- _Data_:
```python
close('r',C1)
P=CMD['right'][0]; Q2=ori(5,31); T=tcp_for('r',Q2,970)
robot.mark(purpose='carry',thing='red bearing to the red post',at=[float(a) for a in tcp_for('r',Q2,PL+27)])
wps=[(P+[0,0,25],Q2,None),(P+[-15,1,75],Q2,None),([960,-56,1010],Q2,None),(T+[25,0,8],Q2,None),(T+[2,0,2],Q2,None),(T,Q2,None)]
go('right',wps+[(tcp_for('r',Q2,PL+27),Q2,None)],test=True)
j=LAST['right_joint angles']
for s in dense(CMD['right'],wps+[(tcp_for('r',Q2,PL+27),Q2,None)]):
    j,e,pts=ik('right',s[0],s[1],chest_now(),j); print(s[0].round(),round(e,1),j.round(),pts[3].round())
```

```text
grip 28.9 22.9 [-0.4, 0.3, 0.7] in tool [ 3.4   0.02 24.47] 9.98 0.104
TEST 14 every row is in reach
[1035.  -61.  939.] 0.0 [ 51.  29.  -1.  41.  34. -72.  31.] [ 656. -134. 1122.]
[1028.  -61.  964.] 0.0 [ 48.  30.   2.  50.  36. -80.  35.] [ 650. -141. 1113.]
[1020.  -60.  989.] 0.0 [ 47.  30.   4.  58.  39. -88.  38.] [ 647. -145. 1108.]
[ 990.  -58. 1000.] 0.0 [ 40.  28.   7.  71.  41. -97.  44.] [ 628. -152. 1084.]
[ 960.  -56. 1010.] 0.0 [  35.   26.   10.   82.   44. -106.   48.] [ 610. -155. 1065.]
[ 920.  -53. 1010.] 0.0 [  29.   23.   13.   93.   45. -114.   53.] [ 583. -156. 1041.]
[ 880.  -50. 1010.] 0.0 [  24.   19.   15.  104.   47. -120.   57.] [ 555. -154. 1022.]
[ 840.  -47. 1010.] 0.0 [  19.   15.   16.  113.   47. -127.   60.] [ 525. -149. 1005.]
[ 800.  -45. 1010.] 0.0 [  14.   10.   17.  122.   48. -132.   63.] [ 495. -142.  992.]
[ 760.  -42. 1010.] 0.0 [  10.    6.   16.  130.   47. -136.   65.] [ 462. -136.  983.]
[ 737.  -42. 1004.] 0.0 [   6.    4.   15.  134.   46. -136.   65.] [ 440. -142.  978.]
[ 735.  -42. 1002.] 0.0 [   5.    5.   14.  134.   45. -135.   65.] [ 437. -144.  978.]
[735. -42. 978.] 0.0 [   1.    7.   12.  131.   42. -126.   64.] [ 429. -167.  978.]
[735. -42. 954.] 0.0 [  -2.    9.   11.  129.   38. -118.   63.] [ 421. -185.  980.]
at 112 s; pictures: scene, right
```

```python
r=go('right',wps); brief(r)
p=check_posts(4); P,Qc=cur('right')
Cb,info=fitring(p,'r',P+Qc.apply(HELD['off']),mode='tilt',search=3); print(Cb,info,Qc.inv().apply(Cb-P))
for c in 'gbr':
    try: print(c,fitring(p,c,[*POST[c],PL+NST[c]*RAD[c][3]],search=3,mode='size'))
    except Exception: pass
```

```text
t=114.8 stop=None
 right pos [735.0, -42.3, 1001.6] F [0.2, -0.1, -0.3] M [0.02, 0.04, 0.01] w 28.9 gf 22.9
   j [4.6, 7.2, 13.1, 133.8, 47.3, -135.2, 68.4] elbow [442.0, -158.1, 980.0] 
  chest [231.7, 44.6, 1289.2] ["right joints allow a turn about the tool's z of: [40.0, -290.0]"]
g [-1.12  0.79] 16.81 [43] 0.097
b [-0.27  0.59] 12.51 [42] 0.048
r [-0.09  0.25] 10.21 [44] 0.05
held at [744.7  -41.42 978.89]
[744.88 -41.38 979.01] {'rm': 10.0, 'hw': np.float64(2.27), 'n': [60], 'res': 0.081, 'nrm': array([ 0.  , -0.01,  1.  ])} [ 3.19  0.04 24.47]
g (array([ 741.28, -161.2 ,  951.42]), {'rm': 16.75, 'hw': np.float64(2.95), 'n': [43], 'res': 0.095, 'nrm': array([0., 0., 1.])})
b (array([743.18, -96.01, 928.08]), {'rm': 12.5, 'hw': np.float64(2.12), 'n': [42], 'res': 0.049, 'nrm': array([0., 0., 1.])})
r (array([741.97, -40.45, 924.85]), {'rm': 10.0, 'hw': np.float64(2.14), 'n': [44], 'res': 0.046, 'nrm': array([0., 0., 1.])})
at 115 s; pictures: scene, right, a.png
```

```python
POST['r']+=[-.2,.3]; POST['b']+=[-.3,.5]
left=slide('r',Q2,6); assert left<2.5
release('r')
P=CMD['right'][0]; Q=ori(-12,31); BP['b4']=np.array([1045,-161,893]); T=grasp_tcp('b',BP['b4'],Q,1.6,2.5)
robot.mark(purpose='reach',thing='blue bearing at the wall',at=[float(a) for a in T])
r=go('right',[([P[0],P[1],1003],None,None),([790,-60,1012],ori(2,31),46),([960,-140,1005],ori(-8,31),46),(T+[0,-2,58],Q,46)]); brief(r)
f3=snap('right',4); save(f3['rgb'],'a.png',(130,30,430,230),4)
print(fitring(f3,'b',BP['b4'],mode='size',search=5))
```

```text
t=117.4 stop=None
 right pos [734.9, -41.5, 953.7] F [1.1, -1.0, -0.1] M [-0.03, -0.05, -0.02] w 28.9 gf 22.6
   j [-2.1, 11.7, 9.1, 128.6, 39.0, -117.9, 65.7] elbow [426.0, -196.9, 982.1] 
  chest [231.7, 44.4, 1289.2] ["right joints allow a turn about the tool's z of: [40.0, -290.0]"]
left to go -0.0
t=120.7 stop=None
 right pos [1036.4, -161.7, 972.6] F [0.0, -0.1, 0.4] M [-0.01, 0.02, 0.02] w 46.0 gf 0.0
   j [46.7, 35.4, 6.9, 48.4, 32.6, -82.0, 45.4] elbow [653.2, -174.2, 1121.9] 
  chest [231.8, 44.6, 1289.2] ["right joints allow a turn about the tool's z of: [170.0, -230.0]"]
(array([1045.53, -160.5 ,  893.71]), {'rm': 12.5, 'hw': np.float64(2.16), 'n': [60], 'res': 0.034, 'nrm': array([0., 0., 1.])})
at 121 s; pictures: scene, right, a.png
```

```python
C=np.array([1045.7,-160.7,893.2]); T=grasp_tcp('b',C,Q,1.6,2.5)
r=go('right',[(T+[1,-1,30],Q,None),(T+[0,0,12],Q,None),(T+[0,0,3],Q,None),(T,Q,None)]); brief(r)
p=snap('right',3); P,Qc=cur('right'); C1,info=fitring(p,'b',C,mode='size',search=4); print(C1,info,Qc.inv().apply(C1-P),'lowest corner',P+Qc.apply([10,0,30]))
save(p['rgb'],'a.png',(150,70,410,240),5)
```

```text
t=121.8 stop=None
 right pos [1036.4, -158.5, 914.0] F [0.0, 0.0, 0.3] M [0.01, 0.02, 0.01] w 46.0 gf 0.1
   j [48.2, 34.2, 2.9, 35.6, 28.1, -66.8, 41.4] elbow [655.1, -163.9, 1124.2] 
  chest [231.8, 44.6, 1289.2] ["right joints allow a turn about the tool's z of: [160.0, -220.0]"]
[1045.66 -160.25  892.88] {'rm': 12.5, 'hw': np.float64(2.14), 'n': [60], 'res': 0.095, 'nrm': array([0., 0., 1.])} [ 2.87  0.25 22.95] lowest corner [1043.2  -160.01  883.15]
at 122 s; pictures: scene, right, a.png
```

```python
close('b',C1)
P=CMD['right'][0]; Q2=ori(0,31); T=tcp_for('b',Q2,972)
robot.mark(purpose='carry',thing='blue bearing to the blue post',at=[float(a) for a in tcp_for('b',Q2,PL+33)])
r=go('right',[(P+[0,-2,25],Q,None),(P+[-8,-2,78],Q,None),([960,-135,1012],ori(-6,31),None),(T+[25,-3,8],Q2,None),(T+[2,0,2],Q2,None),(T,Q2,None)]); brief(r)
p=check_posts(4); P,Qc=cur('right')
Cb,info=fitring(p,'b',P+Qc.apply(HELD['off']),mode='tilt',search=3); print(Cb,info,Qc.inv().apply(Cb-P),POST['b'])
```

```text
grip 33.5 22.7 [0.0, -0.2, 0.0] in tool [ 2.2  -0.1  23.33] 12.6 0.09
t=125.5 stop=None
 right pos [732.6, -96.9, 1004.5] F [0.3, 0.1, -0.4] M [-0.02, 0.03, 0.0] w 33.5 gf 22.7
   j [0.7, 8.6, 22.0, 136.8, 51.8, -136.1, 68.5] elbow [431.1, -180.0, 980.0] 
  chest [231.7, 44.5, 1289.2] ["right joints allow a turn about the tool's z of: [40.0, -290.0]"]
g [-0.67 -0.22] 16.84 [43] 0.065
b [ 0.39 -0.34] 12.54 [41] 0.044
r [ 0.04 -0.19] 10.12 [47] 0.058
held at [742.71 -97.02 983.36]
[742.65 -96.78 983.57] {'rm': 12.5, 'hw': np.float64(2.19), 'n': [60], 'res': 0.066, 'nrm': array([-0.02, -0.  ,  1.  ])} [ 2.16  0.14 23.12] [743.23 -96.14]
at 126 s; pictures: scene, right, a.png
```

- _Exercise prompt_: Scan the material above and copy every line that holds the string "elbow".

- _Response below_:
   j [4.6, 7.2, 13.1, 133.8, 47.3, -135.2, 68.4] elbow [442.0, -158.1, 980.0] 
   j [-2.1, 11.7, 9.1, 128.6, 39.0, -117.9, 65.7] elbow [426.0, -196.9, 982.1] 
   j [46.7, 35.4, 6.9, 48.4, 32.6, -82.0, 45.4] elbow [653.2, -174.2, 1121.9] 
   j [48.2, 34.2, 2.9, 35.6, 28.1, -66.8, 41.4] elbow [655.1, -163.9, 1124.2] 
   j [0.7, 8.6, 22.0, 136.8, 51.8, -136.1, 68.5] elbow [431.1, -180.0, 980.0] 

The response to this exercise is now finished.